Мадлен пыталась соблазнить одного знатного вампира, который уже был обручён с другой особой, но вампиршу это не волновало – она хотела его и точка. Как-то на благотворительном вечере, вампир сдался под натиском, и они с Мадлен уединились в одном уединённом месте в саду дома. И в самый разгар прелюдии, вампир схватил полуголую девушку и выволок её в самый центр, к гостям вечера, и громогласно высказался насчёт поведения вампирши. Родителям Мадлен ничего не требовалось в качестве доказательств – пастух всегда знает каковы его овцы.
Вспоминая свой позор, вампирша сжала кулаки и прикусила губу. Мать чуть не умерла со стыда, и они решили отправить свою дочь в школу за город, чтобы она меньше попадалась на глаза какое-то время.
Ясмин
Ясмин повернул голову в сторону брата и подумал, что ему повезло. За вечер он впервые улыбнулся.
Крон хоть и не сопротивлялся такому соседству, но всё же был настороже. После ужина он не сразу пошёл в свою комнату, а прогулялся по окрестным местам.

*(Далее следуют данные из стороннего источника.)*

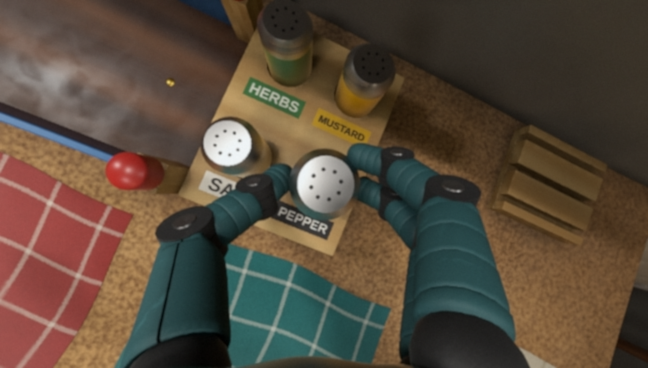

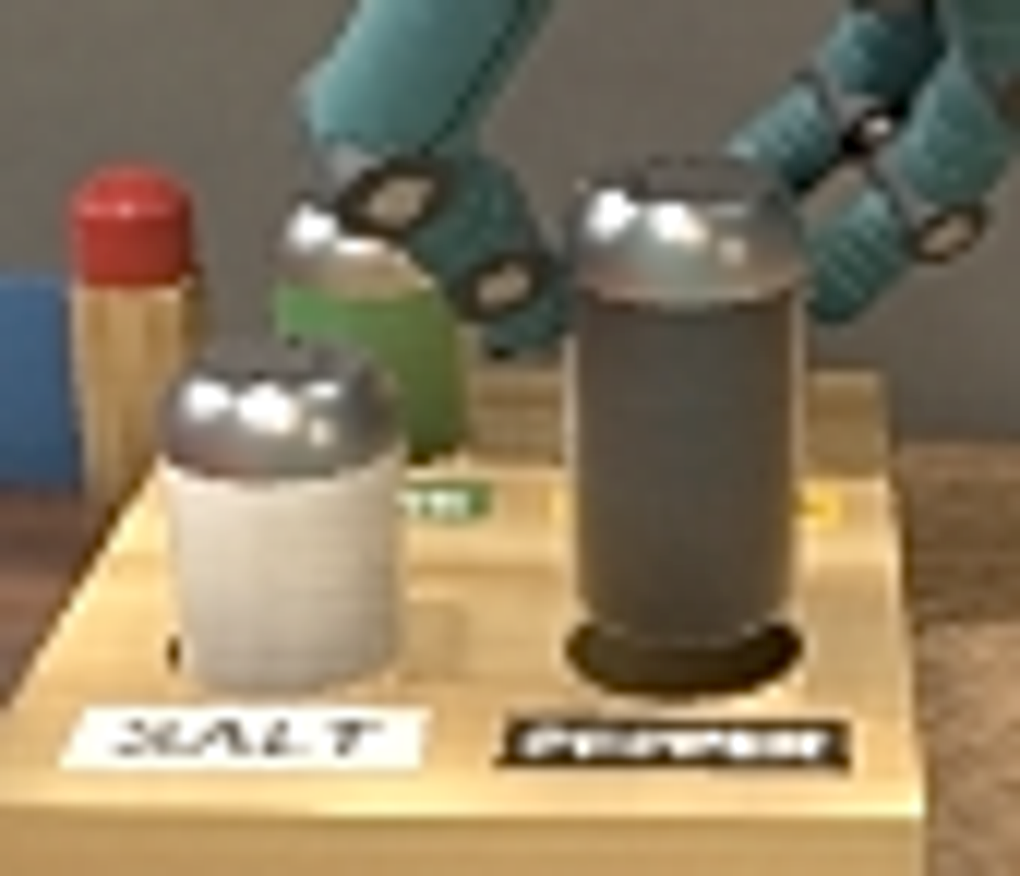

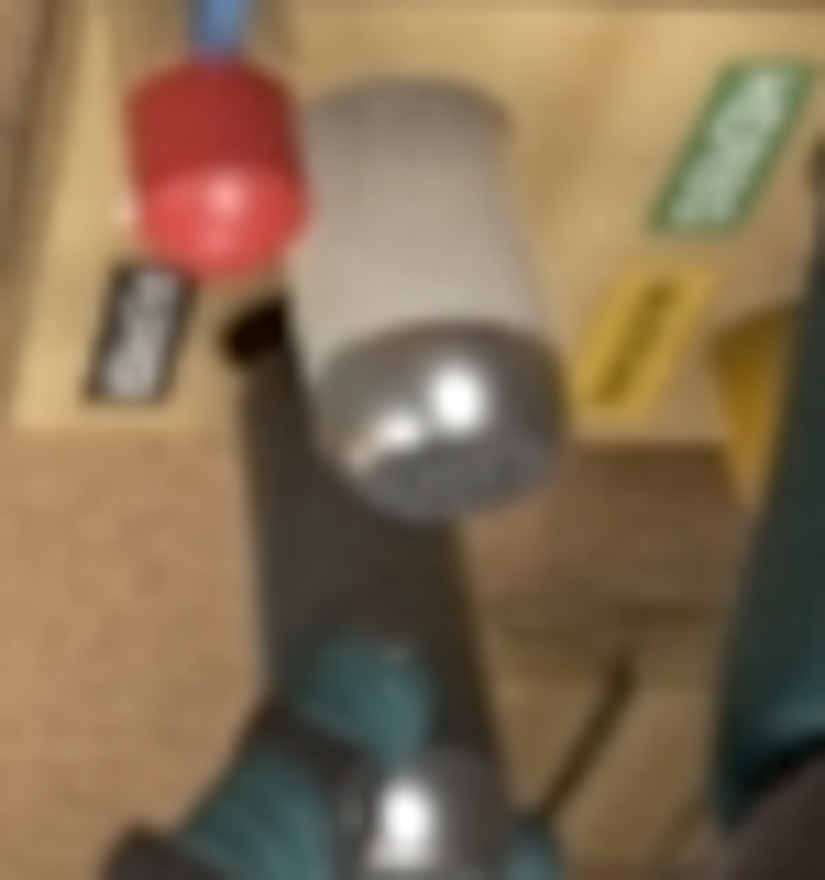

Школа Фивзестон находилась чуть дальше, чем город и поэтому здесь хорошо дышалось в дали от строек и машин. Всё цвело и пахло наступившей весной, а окончание войны символизировало начало новой жизни. Крон был сиротой и, как и всех таких детей, его воспитывали в приюте святого Игнатия. Эльф был доволен жизнью – с ним хорошо обходились, заботились и учили разным дисциплинам. У него не было друзей как таковых – в их обществе эльфов такое не практиковали, но и не возбраняли. Большинство детей сходились между собой на основе разных интересов, но никто не захотел брать Крона в свою компанию. Он часто гулял один по городу, наблюдая за существами и людьми, вполне довольный этим. Когда ему предложили обучение в Фивзестоне, эльф согласился сразу, ведь во время войны к ним в приют свозили раненых и Крон очень хотел внести свой вклад в жизнь Империи, стать полезным не только существам, но и людям. Он, как и другие дети в приюте, помогал варить зелья для раненых: кому-то для заживления ран, кому-то чтобы облегчить боль, и некоторым, чтобы помочь уйти из этого мира.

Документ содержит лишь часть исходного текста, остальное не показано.